Prep 10 mins
Cook 8 mins
7/19/06 St. Louis Post-Dispatch newspaper.
- 6 orange slices
- 6 ounces salmon fillets, with skin
- 12 tablespoons extra virgin olive oil, divided
- salt (to taste)
- ground black pepper
- 1 cup chopped fresh basil
- 1 cup chopped of fresh mint
- Prepare medium fire in grill.
- Brush both sides of orange slices and salmon with 2 Tbsp oil. Season salmon with salt and pepper to taste.
- Grill orange slices, turning once; transfer to plate. Grill salmon, skin side down, for a bout 5 minutes or until skin is crisp.
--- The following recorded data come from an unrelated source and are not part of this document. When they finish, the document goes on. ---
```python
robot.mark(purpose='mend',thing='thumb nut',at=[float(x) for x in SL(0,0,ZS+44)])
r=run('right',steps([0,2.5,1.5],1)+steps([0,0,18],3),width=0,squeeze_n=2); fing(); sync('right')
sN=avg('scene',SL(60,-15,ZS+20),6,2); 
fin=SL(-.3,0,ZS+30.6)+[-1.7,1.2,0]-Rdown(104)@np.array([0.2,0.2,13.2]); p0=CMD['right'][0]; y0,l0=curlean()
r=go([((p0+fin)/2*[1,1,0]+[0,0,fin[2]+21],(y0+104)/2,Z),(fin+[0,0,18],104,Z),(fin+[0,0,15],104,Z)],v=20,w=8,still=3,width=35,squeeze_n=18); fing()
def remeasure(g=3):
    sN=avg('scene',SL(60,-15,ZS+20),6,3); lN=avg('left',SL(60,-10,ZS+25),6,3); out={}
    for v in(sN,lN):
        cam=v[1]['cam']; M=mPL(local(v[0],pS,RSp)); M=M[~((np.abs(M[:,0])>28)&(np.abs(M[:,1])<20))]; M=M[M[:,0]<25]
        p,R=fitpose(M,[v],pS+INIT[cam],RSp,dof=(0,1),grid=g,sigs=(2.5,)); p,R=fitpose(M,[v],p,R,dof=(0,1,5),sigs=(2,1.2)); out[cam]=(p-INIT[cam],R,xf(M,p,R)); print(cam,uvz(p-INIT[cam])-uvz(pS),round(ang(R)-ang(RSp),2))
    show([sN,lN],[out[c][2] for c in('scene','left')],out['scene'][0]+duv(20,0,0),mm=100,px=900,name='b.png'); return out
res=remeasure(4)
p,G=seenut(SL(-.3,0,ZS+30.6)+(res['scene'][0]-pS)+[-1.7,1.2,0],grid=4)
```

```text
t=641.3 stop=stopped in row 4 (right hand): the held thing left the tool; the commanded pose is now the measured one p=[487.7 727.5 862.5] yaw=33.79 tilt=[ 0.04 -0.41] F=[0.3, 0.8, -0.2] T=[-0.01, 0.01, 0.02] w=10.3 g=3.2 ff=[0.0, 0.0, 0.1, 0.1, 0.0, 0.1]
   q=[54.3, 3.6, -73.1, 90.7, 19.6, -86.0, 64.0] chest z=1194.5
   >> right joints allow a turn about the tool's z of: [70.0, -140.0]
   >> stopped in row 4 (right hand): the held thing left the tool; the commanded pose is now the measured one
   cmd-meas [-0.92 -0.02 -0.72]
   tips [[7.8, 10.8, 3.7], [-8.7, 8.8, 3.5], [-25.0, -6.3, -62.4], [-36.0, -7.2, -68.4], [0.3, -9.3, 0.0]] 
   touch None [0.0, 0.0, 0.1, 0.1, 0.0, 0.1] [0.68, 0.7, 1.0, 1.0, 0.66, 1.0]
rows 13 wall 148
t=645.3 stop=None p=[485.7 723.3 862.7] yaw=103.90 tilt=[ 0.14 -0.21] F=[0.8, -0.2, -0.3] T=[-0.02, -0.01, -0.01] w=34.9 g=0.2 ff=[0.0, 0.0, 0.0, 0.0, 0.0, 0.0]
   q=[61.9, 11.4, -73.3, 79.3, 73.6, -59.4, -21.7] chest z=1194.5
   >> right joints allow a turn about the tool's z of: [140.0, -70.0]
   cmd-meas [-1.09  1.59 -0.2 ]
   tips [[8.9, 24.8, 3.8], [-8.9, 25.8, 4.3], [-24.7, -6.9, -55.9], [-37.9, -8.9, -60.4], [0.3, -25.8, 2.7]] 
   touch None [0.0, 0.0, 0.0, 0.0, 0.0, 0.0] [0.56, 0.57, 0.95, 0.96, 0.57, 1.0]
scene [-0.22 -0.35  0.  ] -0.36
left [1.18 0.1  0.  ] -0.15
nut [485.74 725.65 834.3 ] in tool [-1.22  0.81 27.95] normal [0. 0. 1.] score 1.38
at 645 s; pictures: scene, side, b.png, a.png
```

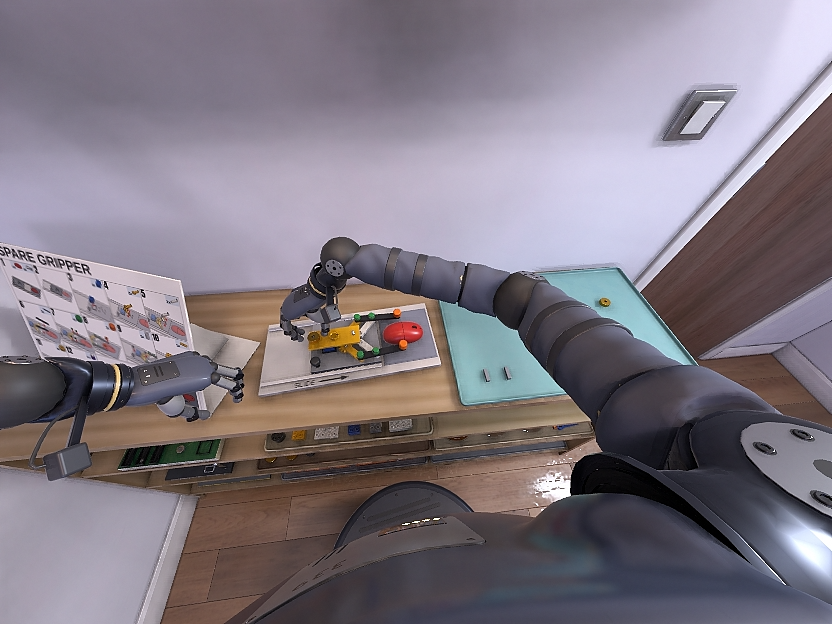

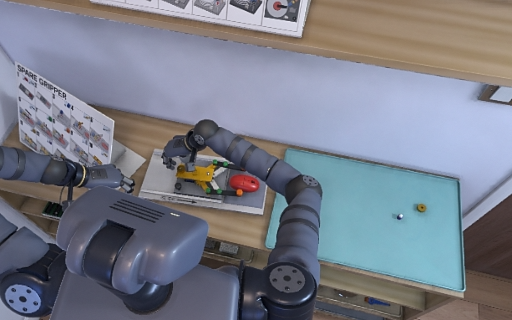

Turn and grill for 1 minute, then turn again and grill until cooked to desired doneness, about 2 minutes. Cover salmon with foil to keep warm.
- In saucepan, combine remaining 10 Tbsp oil, basil and mint. Warm over medium-high heat for about 2 minutes. To serve, drizzle salmon with herbs and oil; top with orange slices.
Oh, this was good. I do like salmon and this recipe brought wonderful flavor to the fish without overpowering it. I prepared it on my indoor stovetop grillpan and thought it did very well. I used herbs from my garden (first time I was able to do this) and felt just like Ina Garten. I will definitely be making this again!